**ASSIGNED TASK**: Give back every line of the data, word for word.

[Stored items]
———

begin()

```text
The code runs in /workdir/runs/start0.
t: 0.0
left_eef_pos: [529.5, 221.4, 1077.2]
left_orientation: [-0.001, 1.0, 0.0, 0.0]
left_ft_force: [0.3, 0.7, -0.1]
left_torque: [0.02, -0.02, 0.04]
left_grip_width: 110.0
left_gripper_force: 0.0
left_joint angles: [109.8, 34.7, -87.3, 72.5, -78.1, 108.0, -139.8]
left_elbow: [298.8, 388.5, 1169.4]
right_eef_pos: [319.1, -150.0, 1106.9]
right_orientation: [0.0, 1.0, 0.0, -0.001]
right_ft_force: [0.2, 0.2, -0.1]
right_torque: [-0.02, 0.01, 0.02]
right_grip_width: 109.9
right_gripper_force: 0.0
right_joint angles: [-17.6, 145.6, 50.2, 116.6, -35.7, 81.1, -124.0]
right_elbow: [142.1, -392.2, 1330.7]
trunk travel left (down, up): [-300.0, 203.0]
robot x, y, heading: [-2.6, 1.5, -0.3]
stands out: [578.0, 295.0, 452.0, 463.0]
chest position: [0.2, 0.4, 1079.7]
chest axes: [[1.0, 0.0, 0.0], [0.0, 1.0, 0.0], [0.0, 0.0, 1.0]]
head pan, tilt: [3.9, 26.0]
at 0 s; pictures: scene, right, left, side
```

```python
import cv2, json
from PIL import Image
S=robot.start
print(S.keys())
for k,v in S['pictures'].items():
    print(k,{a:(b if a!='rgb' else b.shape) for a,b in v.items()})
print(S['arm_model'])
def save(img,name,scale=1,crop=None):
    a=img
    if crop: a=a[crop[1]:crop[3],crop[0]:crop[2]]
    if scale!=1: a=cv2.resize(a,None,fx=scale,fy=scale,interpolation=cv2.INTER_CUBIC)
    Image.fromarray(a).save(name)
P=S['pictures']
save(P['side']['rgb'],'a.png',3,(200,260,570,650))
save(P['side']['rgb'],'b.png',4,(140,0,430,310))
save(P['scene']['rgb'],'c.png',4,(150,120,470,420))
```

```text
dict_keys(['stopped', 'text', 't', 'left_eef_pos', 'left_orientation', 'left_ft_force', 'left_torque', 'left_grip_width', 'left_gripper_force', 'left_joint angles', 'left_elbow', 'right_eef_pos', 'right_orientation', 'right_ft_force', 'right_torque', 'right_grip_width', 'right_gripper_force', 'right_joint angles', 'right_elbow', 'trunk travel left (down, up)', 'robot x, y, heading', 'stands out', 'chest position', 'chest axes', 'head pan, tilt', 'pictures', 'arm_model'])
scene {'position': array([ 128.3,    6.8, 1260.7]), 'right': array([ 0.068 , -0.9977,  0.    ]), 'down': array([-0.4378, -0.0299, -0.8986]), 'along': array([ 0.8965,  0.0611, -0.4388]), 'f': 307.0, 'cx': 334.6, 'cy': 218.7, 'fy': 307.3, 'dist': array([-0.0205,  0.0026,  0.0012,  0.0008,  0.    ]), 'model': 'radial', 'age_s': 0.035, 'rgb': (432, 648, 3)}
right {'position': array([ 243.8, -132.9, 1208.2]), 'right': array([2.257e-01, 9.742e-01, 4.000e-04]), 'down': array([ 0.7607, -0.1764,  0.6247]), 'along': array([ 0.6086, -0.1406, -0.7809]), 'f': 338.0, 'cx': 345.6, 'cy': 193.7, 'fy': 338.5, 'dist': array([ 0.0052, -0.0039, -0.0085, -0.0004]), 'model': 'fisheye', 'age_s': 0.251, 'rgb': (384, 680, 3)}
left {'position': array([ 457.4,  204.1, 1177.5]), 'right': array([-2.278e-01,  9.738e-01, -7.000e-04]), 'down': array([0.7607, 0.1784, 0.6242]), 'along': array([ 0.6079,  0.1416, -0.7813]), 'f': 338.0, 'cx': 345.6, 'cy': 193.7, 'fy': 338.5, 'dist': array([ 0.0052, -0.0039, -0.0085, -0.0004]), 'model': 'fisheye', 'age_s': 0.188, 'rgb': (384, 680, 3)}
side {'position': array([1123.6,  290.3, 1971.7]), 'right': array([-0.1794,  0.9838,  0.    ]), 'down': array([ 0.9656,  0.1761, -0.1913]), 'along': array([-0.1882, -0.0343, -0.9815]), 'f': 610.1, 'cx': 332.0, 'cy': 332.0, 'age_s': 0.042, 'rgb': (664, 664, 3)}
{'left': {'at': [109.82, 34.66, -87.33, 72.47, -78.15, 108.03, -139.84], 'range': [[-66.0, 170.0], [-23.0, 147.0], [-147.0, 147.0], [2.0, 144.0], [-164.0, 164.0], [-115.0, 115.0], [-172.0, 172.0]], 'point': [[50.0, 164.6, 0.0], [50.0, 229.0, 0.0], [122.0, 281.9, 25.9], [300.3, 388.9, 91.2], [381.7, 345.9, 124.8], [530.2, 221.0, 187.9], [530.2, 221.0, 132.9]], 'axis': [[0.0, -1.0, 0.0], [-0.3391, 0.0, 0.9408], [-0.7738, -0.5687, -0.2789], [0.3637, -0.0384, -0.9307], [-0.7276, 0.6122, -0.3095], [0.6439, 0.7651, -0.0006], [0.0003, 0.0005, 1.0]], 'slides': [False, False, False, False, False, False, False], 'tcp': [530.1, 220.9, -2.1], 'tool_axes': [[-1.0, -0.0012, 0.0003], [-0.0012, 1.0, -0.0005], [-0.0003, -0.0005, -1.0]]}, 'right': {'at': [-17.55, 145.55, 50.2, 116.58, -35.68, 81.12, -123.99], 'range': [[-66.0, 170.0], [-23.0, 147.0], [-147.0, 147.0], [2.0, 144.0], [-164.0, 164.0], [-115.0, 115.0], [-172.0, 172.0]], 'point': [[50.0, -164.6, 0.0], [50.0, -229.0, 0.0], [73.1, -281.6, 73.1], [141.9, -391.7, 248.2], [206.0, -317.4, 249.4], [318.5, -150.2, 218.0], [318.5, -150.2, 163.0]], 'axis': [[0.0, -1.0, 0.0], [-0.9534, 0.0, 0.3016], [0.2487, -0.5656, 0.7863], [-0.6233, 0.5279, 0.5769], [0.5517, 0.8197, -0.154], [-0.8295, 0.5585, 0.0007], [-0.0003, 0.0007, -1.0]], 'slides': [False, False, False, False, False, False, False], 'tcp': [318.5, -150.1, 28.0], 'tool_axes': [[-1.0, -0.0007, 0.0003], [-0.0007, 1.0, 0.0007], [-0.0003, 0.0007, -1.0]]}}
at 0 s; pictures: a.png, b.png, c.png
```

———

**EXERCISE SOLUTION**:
begin()

```text
The code runs in /workdir/runs/start0.
t: 0.0
left_eef_pos: [529.5, 221.4, 1077.2]
left_orientation: [-0.001, 1.0, 0.0, 0.0]
left_ft_force: [0.3, 0.7, -0.1]
left_torque: [0.02, -0.02, 0.04]
left_grip_width: 110.0
left_gripper_force: 0.0
left_joint angles: [109.8, 34.7, -87.3, 72.5, -78.1, 108.0, -139.8]
left_elbow: [298.8, 388.5, 1169.4]
right_eef_pos: [319.1, -150.0, 1106.9]
right_orientation: [0.0, 1.0, 0.0, -0.001]
right_ft_force: [0.2, 0.2, -0.1]
right_torque: [-0.02, 0.01, 0.02]
right_grip_width: 109.9
right_gripper_force: 0.0
right_joint angles: [-17.6, 145.6, 50.2, 116.6, -35.7, 81.1, -124.0]
right_elbow: [142.1, -392.2, 1330.7]
trunk travel left (down, up): [-300.0, 203.0]
robot x, y, heading: [-2.6, 1.5, -0.3]
stands out: [578.0, 295.0, 452.0, 463.0]
chest position: [0.2, 0.4, 1079.7]
chest axes: [[1.0, 0.0, 0.0], [0.0, 1.0, 0.0], [0.0, 0.0, 1.0]]
head pan, tilt: [3.9, 26.0]
at 0 s; pictures: scene, right, left, side
```

```python
import cv2, json
from PIL import Image
S=robot.start
print(S.keys())
for k,v in S['pictures'].items():
    print(k,{a:(b if a!='rgb' else b.shape) for a,b in v.items()})
print(S['arm_model'])
def save(img,name,scale=1,crop=None):
    a=img
    if crop: a=a[crop[1]:crop[3],crop[0]:crop[2]]
    if scale!=1: a=cv2.resize(a,None,fx=scale,fy=scale,interpolation=cv2.INTER_CUBIC)
    Image.fromarray(a).save(name)
P=S['pictures']
save(P['side']['rgb'],'a.png',3,(200,260,570,650))
save(P['side']['rgb'],'b.png',4,(140,0,430,310))
save(P['scene']['rgb'],'c.png',4,(150,120,470,420))
```

```text
dict_keys(['stopped', 'text', 't', 'left_eef_pos', 'left_orientation', 'left_ft_force', 'left_torque', 'left_grip_width', 'left_gripper_force', 'left_joint angles', 'left_elbow', 'right_eef_pos', 'right_orientation', 'right_ft_force', 'right_torque', 'right_grip_width', 'right_gripper_force', 'right_joint angles', 'right_elbow', 'trunk travel left (down, up)', 'robot x, y, heading', 'stands out', 'chest position', 'chest axes', 'head pan, tilt', 'pictures', 'arm_model'])
scene {'position': array([ 128.3,    6.8, 1260.7]), 'right': array([ 0.068 , -0.9977,  0.    ]), 'down': array([-0.4378, -0.0299, -0.8986]), 'along': array([ 0.8965,  0.0611, -0.4388]), 'f': 307.0, 'cx': 334.6, 'cy': 218.7, 'fy': 307.3, 'dist': array([-0.0205,  0.0026,  0.0012,  0.0008,  0.    ]), 'model': 'radial', 'age_s': 0.035, 'rgb': (432, 648, 3)}
right {'position': array([ 243.8, -132.9, 1208.2]), 'right': array([2.257e-01, 9.742e-01, 4.000e-04]), 'down': array([ 0.7607, -0.1764,  0.6247]), 'along': array([ 0.6086, -0.1406, -0.7809]), 'f': 338.0, 'cx': 345.6, 'cy': 193.7, 'fy': 338.5, 'dist': array([ 0.0052, -0.0039, -0.0085, -0.0004]), 'model': 'fisheye', 'age_s': 0.251, 'rgb': (384, 680, 3)}
left {'position': array([ 457.4,  204.1, 1177.5]), 'right': array([-2.278e-01,  9.738e-01, -7.000e-04]), 'down': array([0.7607, 0.1784, 0.6242]), 'along': array([ 0.6079,  0.1416, -0.7813]), 'f': 338.0, 'cx': 345.6, 'cy': 193.7, 'fy': 338.5, 'dist': array([ 0.0052, -0.0039, -0.0085, -0.0004]), 'model': 'fisheye', 'age_s': 0.188, 'rgb': (384, 680, 3)}
side {'position': array([1123.6,  290.3, 1971.7]), 'right': array([-0.1794,  0.9838,  0.    ]), 'down': array([ 0.9656,  0.1761, -0.1913]), 'along': array([-0.1882, -0.0343, -0.9815]), 'f': 610.1, 'cx': 332.0, 'cy': 332.0, 'age_s': 0.042, 'rgb': (664, 664, 3)}
{'left': {'at': [109.82, 34.66, -87.33, 72.47, -78.15, 108.03, -139.84], 'range': [[-66.0, 170.0], [-23.0, 147.0], [-147.0, 147.0], [2.0, 144.0], [-164.0, 164.0], [-115.0, 115.0], [-172.0, 172.0]], 'point': [[50.0, 164.6, 0.0], [50.0, 229.0, 0.0], [122.0, 281.9, 25.9], [300.3, 388.9, 91.2], [381.7, 345.9, 124.8], [530.2, 221.0, 187.9], [530.2, 221.0, 132.9]], 'axis': [[0.0, -1.0, 0.0], [-0.3391, 0.0, 0.9408], [-0.7738, -0.5687, -0.2789], [0.3637, -0.0384, -0.9307], [-0.7276, 0.6122, -0.3095], [0.6439, 0.7651, -0.0006], [0.0003, 0.0005, 1.0]], 'slides': [False, False, False, False, False, False, False], 'tcp': [530.1, 220.9, -2.1], 'tool_axes': [[-1.0, -0.0012, 0.0003], [-0.0012, 1.0, -0.0005], [-0.0003, -0.0005, -1.0]]}, 'right': {'at': [-17.55, 145.55, 50.2, 116.58, -35.68, 81.12, -123.99], 'range': [[-66.0, 170.0], [-23.0, 147.0], [-147.0, 147.0], [2.0, 144.0], [-164.0, 164.0], [-115.0, 115.0], [-172.0, 172.0]], 'point': [[50.0, -164.6, 0.0], [50.0, -229.0, 0.0], [73.1, -281.6, 73.1], [141.9, -391.7, 248.2], [206.0, -317.4, 249.4], [318.5, -150.2, 218.0], [318.5, -150.2, 163.0]], 'axis': [[0.0, -1.0, 0.0], [-0.9534, 0.0, 0.3016], [0.2487, -0.5656, 0.7863], [-0.6233, 0.5279, 0.5769], [0.5517, 0.8197, -0.154], [-0.8295, 0.5585, 0.0007], [-0.0003, 0.0007, -1.0]], 'slides': [False, False, False, False, False, False, False], 'tcp': [318.5, -150.1, 28.0], 'tool_axes': [[-1.0, -0.0007, 0.0003], [-0.0007, 1.0, 0.0007], [-0.0003, 0.0007, -1.0]]}}
at 0 s; pictures: a.png, b.png, c.png
```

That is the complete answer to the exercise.